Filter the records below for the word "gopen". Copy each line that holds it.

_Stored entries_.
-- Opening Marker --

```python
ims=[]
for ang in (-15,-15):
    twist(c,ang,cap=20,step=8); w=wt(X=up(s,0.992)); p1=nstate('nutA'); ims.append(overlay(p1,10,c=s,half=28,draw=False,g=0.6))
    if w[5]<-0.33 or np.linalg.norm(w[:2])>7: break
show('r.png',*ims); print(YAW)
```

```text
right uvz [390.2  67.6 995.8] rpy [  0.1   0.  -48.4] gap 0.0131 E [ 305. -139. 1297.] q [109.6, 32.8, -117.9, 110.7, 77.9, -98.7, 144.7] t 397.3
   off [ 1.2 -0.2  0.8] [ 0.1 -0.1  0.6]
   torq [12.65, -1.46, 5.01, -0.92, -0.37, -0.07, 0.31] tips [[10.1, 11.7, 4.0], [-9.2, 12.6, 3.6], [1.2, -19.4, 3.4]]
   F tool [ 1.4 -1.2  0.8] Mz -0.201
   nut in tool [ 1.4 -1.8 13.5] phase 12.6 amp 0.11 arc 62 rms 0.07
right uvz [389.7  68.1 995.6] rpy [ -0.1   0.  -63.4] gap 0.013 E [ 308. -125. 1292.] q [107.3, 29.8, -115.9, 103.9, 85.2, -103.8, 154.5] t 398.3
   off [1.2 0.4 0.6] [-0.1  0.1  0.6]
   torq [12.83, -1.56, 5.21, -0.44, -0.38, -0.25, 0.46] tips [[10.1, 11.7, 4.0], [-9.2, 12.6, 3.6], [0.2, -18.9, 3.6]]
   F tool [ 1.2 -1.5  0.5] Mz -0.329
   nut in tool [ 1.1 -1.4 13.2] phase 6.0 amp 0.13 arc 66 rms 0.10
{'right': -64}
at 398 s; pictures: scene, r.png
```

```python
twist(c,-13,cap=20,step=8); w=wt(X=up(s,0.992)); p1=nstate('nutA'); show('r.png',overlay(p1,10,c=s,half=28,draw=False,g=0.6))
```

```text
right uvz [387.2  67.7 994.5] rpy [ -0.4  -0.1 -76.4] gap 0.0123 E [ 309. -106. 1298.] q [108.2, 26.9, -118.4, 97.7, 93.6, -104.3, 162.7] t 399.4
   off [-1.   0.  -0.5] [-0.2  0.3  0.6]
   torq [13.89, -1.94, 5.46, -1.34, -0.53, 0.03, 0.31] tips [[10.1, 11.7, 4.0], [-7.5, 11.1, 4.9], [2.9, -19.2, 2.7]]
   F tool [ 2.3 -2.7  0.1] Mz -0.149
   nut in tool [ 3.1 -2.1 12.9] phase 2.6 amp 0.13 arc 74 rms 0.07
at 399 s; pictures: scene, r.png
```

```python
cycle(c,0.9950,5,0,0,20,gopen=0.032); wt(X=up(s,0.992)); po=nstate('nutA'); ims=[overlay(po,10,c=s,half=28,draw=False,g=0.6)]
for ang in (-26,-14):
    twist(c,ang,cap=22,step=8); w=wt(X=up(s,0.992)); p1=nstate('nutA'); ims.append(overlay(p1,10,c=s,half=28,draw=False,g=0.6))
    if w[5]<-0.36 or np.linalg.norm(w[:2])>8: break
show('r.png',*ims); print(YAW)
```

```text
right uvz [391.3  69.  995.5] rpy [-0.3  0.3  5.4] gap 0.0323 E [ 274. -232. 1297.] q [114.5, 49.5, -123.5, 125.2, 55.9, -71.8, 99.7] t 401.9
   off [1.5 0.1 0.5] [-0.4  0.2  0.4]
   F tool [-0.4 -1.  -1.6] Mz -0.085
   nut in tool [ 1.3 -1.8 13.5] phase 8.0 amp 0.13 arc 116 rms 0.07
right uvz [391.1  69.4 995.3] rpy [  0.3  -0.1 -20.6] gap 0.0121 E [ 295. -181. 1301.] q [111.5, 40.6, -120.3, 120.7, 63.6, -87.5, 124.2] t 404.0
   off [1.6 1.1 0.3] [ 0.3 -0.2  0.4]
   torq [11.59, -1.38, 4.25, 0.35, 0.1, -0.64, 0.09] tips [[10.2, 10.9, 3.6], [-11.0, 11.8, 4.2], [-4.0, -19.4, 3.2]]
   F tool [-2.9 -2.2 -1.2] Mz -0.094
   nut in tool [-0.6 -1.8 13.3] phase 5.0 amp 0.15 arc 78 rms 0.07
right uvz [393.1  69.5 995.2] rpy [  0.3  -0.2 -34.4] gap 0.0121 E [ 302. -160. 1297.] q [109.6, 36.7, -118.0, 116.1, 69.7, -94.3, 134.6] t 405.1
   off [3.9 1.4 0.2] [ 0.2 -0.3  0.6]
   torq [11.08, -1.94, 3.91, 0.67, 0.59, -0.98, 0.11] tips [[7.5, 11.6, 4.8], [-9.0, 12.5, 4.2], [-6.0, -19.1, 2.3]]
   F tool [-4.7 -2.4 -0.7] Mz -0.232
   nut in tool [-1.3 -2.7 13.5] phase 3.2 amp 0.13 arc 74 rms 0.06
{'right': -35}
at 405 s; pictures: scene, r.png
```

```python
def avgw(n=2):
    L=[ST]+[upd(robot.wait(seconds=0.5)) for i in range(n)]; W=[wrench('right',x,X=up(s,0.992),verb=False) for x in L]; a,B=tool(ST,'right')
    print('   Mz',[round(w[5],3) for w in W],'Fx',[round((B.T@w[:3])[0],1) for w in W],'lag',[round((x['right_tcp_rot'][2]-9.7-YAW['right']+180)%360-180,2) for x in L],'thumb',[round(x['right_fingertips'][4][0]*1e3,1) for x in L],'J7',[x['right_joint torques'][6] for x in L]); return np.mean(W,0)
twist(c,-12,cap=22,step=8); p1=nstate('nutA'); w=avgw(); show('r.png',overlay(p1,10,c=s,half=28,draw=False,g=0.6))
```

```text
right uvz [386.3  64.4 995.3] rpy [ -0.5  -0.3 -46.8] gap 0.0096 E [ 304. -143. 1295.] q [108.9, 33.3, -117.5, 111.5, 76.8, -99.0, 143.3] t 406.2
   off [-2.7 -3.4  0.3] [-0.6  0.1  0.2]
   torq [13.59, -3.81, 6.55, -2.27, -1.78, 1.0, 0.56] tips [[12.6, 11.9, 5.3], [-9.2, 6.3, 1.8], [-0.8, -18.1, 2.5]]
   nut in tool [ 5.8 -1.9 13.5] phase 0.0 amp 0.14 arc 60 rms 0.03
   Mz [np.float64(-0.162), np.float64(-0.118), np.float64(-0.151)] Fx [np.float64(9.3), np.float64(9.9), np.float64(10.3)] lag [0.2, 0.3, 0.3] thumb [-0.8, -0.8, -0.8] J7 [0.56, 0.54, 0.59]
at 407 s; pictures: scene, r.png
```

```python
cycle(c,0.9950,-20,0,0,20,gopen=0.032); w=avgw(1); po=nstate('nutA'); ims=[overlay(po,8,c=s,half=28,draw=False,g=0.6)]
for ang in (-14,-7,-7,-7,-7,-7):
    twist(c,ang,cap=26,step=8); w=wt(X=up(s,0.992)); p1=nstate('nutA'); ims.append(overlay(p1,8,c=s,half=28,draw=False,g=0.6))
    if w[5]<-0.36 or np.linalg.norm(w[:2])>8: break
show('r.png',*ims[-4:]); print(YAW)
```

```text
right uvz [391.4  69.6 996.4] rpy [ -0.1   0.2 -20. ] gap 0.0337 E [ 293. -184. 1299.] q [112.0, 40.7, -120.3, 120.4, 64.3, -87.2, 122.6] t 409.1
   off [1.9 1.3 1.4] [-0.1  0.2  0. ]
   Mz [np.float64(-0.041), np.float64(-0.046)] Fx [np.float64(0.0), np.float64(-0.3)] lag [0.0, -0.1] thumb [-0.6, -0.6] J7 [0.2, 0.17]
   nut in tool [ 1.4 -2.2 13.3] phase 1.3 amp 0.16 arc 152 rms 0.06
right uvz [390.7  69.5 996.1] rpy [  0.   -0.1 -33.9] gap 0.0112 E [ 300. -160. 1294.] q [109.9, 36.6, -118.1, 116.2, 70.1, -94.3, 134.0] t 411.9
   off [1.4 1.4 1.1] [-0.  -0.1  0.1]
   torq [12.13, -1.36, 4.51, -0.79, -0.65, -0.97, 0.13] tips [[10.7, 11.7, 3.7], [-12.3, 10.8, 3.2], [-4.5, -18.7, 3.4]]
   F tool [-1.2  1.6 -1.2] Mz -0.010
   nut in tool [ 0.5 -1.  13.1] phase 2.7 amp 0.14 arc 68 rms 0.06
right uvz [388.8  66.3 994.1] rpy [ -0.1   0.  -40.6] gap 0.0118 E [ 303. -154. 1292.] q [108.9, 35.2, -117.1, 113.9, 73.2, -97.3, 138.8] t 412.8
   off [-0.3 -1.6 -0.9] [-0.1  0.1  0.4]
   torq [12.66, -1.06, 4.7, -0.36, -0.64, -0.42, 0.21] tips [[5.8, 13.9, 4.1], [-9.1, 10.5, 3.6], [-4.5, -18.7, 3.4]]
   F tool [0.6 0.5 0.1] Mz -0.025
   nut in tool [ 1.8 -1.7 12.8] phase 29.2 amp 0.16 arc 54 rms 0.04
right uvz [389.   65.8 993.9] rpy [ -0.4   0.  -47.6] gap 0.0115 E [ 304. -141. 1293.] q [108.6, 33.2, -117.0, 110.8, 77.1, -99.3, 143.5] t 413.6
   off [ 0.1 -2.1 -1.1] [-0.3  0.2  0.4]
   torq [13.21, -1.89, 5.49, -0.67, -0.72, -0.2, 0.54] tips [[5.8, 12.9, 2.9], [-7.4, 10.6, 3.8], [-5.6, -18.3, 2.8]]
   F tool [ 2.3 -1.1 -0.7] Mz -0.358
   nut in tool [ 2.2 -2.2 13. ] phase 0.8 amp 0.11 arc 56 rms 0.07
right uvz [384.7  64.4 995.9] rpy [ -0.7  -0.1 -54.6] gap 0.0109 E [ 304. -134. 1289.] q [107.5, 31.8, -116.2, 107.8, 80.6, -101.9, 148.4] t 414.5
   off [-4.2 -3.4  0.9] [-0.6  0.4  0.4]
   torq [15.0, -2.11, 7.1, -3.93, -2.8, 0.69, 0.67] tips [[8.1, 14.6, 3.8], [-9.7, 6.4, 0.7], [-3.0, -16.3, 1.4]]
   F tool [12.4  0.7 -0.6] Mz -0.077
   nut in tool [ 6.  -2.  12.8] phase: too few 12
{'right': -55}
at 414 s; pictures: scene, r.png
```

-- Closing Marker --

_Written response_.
cycle(c,0.9950,5,0,0,20,gopen=0.032); wt(X=up(s,0.992)); po=nstate('nutA'); ims=[overlay(po,10,c=s,half=28,draw=False,g=0.6)]
cycle(c,0.9950,-20,0,0,20,gopen=0.032); w=avgw(1); po=nstate('nutA'); ims=[overlay(po,8,c=s,half=28,draw=False,g=0.6)]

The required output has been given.